С позиции изложенных воззрений Зеньковский конструирует концепцию историко-культурного процесса и соотношение культур Запада и Востока. При рассмотрении его философии культуры бросаются в глаза присущие ей черты эсхатологизма. Формирование новой европейской культуры (в значительной мере секулярной), начавшееся в ходе революции XVI—XVIII вв. и ломки многовекового феодального уклада, такими религиозными мыслителями, как Жозеф де Местр, воспринималось как верный признак гибели мира. Кризисная ситуация в европейской культуре в конце XIX — первой половине XX века также стала глубинной причиной возрождения эсхатологизма. Данная тенденция ярко проявилась у многих представителей русской религиозно-философской мысли, включая Д. Мережковского, С. Булгакова, Н. Бердяева, Л. Карсавина и, конечно, В. Зеньковского.

Болезнь современной культуры связывается у Зеньковского с двумя прошедшими мировыми войнами и установлением в Европе тоталитарных режимов. Будучи безрелигиозной и внецерковной, она при всем богатстве ее внешних проявлений растеряла свое единство и отсюда ощущение человеком утраты своей уверенности в настоящем и будущем.

Истоки секулярной культуры, по Зеньковскому, восходят к IV веку, когда в Европе церковь, начав борьбу с государством за политическую власть, тем самым обрекла христианские ценности на обмирщение. Произошел процесс огосударствления церкви. Причину возникновения «нейтральной» (по отношению к религиозным ценностям) культуры он видит также в одностороннем восприятии античного наследия христианством, в результате чего развитие последнего уклонилось от истинного пути.

Как полагает Зеньковский, основной чертой «нейтральной» культуры является секулярный гуманизм, включающий в себя веру в могущество и всесильность науки и техники, культ индивидуализма, эстетический аморализм, т. е. Растущую конфронтацию эстетических ценностей и морали. Аналогичные оценки русской и европейской культуры высказывали и другие мыслители послеоктябрьского зарубежья. Н А. Бердяев писал о «кризисе гуманизма», С.Л. Франк — о «крушении кумиров», И.А. Ильин — о «кризисе безбожия».

При всем отрицательном отношении Зеньковского к секуляризированной культуре он, тем не менее, обнаруживает в ней определенный положительный смысл. Во-первых, так или иначе у Зеньковского прослеживается мысль, что светская культура есть результат и проявление относительного социального прогресса. Во-вторых, и в современной культуре выражена, как он полагает, имманентная религиозность, имеющая потенциальную возможность перерасти в религиозность трансцендентную.

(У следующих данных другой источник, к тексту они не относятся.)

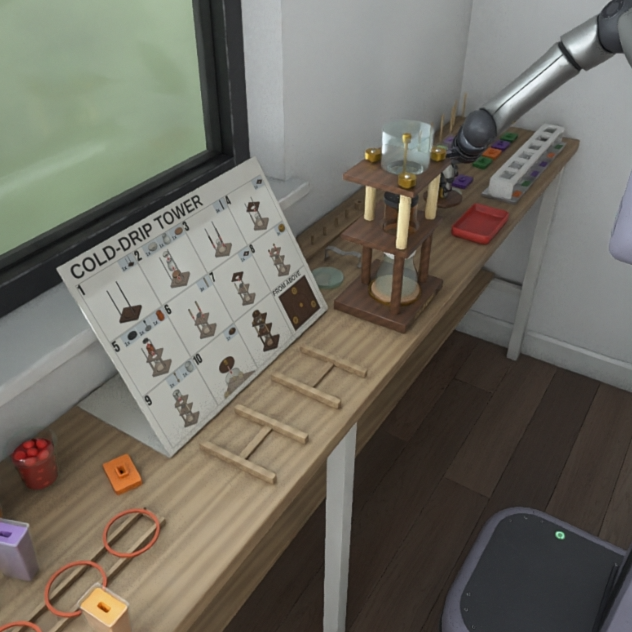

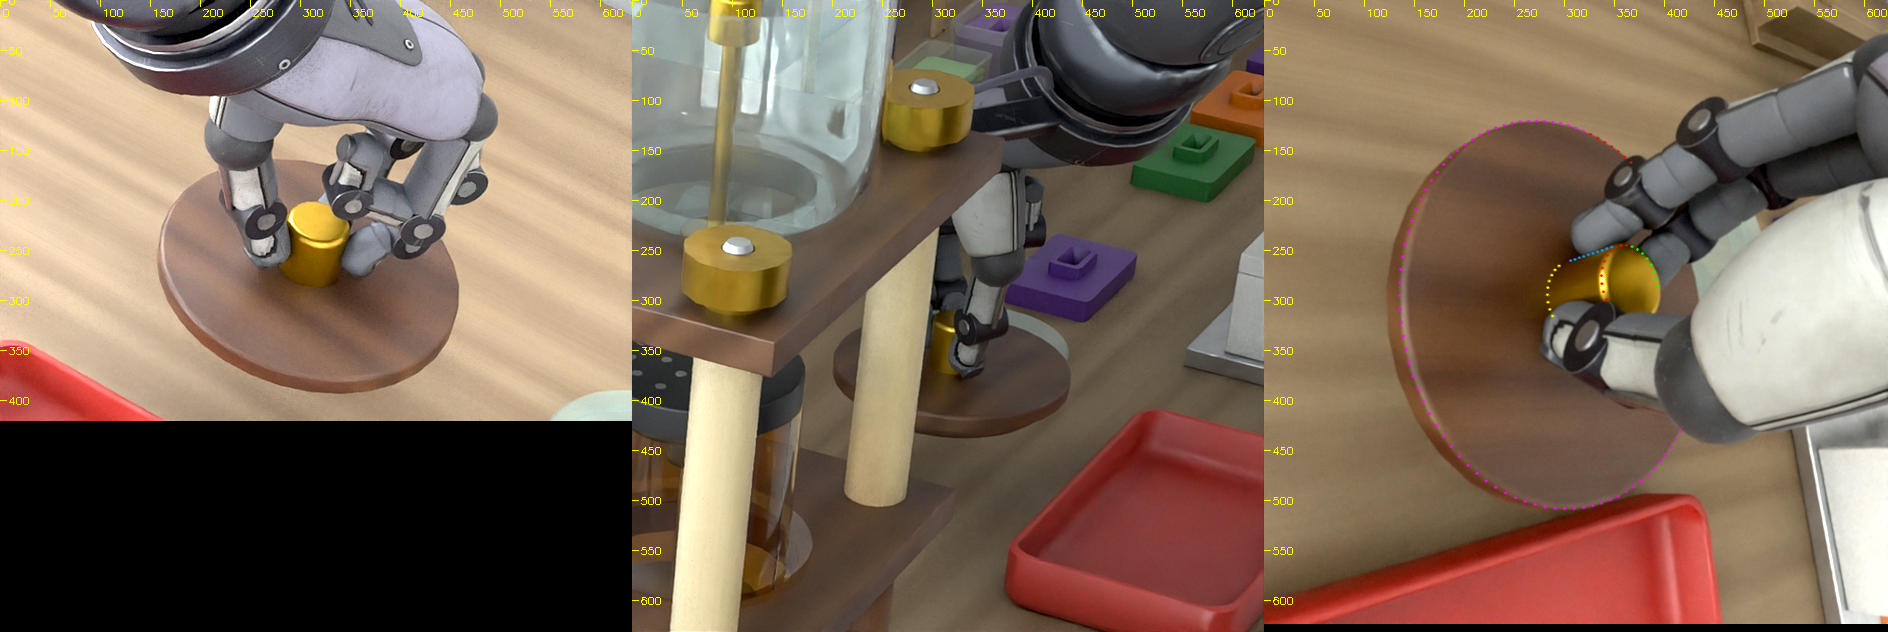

Важно заметить также, что для Зеньковского сам факт принадлежности той или иной философии к разряду религиозно ориентированных концепций еще не означал автоматического признания ее ценности. Так, он сумел разглядеть недостатки и противоречия в построениях С.Л. Франка — крупнейшего систематика русской религиозной философии XX века. В статье «Учение С.Л. Франка о человеке» дан глубокий анализ религиозной антропологии русского мыслителя4. Зеньковский указывал на крупную заслугу Франка, достроившего недостававшую часть философии всеединства, идущей от Вл. Соловьева, а именно философскую антропологию. Зеньковский показывает: то, что не удалось Соловьеву, суждено было довести до логического завершения Франку. Он, по определению Зеньковского, «договорил до конца» учение о человеке в пределах системы всеединства. Но в этом же состоит и «роковое значение системы всеединства» для русской философской антропологии. Учение Франка о личности, по Зеньковскому, вскрывает все то, что вносит сюда принцип всеединства. Согласно этому принципу, светлое начало в человеке объясняется результатом действия в нем абсолютной основы, Божества, а греховное начало оценивается как прорыв демонической стихии, присущей самой реальности. Человек, по этой позиции, является лишь проводником света и тьмы, святыни и демонических стихий в самой реальности. В итоге получается, что «в сущности, в человеке нет ничего от него самого». Такая позиция Франка получает у Зеньковского критическую оценку — «имперсоналистическая».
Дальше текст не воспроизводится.